Saturday, June 4, 2011

Balls in the Garden

I have shared with you my collection of balls before.  A reality of my collections is that they tend to take over the house and I prefer a relatively uncluttered space - not minimalist just uncluttered. This is a conflict. My solution - start moving the collection outside.

Most of my balls are definitely not weather proof but the new stainless steel ones from CB2 are. I have been thinking about outdoor possibilities for a while. The obvious location is a empty corner of our garden/lawn. We have been planning to put something there- just hadn't decided what. It happens to be right on top of the septic tank clean out port so what ever gets installed there needs to move every five years or so. Here is the space as is covered in cedar mulch.

First I tried the balls out there just sitting on the mulch.
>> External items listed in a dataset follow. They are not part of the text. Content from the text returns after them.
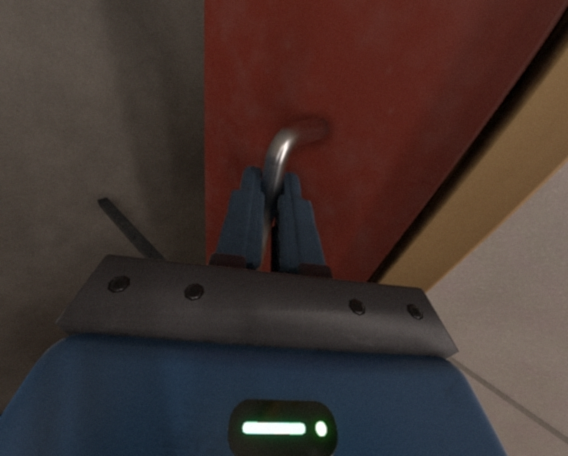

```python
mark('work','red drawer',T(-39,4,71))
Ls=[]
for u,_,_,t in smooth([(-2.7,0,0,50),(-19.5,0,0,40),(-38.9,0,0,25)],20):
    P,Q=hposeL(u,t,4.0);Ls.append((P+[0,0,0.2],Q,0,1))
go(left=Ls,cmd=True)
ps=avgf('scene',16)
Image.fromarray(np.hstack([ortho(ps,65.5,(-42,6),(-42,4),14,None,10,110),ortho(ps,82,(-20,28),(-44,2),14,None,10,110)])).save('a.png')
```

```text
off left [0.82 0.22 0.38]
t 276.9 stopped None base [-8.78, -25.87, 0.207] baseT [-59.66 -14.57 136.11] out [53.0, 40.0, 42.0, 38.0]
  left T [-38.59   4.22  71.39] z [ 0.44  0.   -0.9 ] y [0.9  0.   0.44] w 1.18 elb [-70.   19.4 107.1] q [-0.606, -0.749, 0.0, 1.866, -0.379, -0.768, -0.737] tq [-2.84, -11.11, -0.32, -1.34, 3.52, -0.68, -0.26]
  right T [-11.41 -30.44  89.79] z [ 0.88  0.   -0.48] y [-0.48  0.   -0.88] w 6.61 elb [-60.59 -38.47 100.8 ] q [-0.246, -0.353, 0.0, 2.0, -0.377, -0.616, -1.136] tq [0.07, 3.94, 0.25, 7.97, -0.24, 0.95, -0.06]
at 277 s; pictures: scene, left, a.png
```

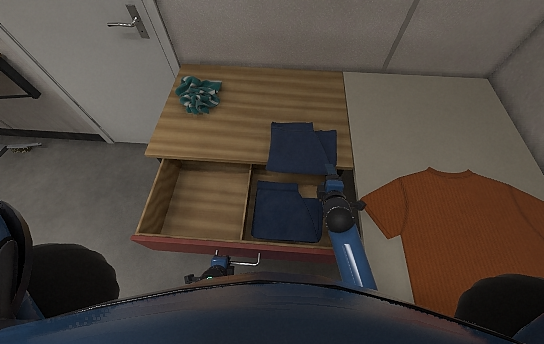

I liked it but I also wanted to try them elevated. The little balls are really a salt and pepper ball set that were a gift from Amy.  I like them with the mama and papa balls better than on the table.

As I have been rebuilding old farm walls in the back woods, I have been saving the best rock and I searched my "bests" pile for pedestal shaped rocks. These rectangular rocks are rare in these parts.

I picked three and dug a hole for the first, placing it on end and tried balancing a ball on the top.  None had nicely shaped ends for this purpose so I resorted first to florist clay and then to Museum Gel. Do you know about that stuff? Museum Gel is a product to put under your special and significant collectibles so they won't get knocked off.  It adhers them to the surface but can be peeled off later.  I highly recommend it and you can get it here from Amazon.  I use it for many of my glass and ceramic pieces on display in the house.  I have never used outdoors before. 

I scooped out a dollop and plopped it on the rock. I pressed the sphere into it and it held beautifully.  We'll see how long it holds. 

I positioned all three, then rearranged the pillars and spheres trying for a random arrangement of various heights.

They add a new element to our garden! And I like them elevated. It adds a point of tension.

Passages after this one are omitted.